Kebijakan short selling sempat ditangguhkan OJK pada Maret 2025, baik untuk skema reguler maupun intraday, merespons kekhawatiran pelaku pasar atas tekanan beruntun terhadap IHSG.
Saat itu, indeks berada dalam tren turun dan sejumlah saham berkapitalisasi besar mencatat penurunan tajam, memicu keresahan soal potensi manipulasi harga melalui aktivitas jual kosong.
Anggota Dewan Komisioner OJK Inarno Djajadi menyatakan keputusan penundaan tersebut diambil untuk menjaga stabilitas pasar, meningkatkan likuiditas yang sehat, serta memastikan perlindungan investor tetap menjadi prioritas.

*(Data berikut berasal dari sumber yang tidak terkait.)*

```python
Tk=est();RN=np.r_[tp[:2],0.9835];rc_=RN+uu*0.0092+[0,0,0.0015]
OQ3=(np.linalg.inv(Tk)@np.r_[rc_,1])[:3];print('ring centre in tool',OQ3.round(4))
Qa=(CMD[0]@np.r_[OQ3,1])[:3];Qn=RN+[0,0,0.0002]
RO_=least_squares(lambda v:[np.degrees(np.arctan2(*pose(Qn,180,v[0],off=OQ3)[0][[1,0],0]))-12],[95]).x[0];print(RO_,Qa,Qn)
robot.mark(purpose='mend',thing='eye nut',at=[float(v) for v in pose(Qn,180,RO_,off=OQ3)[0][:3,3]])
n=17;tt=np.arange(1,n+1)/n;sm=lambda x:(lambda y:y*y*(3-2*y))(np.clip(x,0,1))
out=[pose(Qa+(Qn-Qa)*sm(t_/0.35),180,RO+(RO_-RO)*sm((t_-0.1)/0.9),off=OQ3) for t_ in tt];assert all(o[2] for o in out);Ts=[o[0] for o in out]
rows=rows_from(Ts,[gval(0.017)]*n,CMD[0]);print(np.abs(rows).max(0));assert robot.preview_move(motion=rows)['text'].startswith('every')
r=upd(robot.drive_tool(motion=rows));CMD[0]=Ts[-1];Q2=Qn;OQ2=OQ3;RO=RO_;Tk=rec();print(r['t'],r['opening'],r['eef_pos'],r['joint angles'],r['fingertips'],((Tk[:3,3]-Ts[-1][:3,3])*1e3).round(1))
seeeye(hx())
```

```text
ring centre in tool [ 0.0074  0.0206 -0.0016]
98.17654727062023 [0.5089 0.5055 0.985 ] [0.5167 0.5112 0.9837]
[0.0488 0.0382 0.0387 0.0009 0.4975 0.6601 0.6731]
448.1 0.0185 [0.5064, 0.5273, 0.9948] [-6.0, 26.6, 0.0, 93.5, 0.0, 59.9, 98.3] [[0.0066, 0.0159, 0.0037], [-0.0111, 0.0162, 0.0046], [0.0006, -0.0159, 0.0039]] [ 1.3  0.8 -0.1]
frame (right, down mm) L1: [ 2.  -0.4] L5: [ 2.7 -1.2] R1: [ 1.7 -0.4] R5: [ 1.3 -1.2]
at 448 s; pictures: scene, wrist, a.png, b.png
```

Saat ini, BEI masih melakukan diskusi teknis dengan OJK, termasuk kemungkinan melibatkan perusahaan pembiayaan transaksi dalam skema short selling. “Ini juga sudah mulai kami diskusikan lagi dengan OJK,” ujar Irvan.

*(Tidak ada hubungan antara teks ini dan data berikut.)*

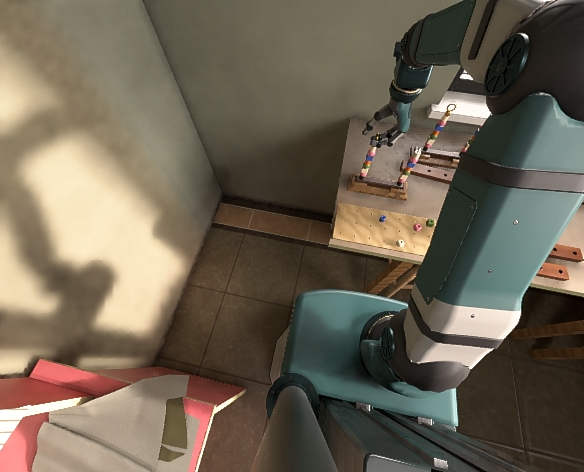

Meski begitu, belum ada kepastian soal berapa jumlah efek yang akan diizinkan untuk ditransaksikan dengan skema short selling, maupun bagaimana mitigasi risiko akan dijalankan.
BEI juga belum mengonfirmasi apakah akan membuka kembali daftar efek yang dapat diperdagangkan secara short selling dalam waktu dekat.
Pasar masih menunggu kejelasan lebih lanjut, di tengah volatilitas IHSG yang belum sepenuhnya mereda. Dalam situasi ini, implementasi short selling dinilai sensitif karena berpotensi memperburuk tekanan harga jika tidak disertai pengawasan ketat dan kesiapan infrastruktur.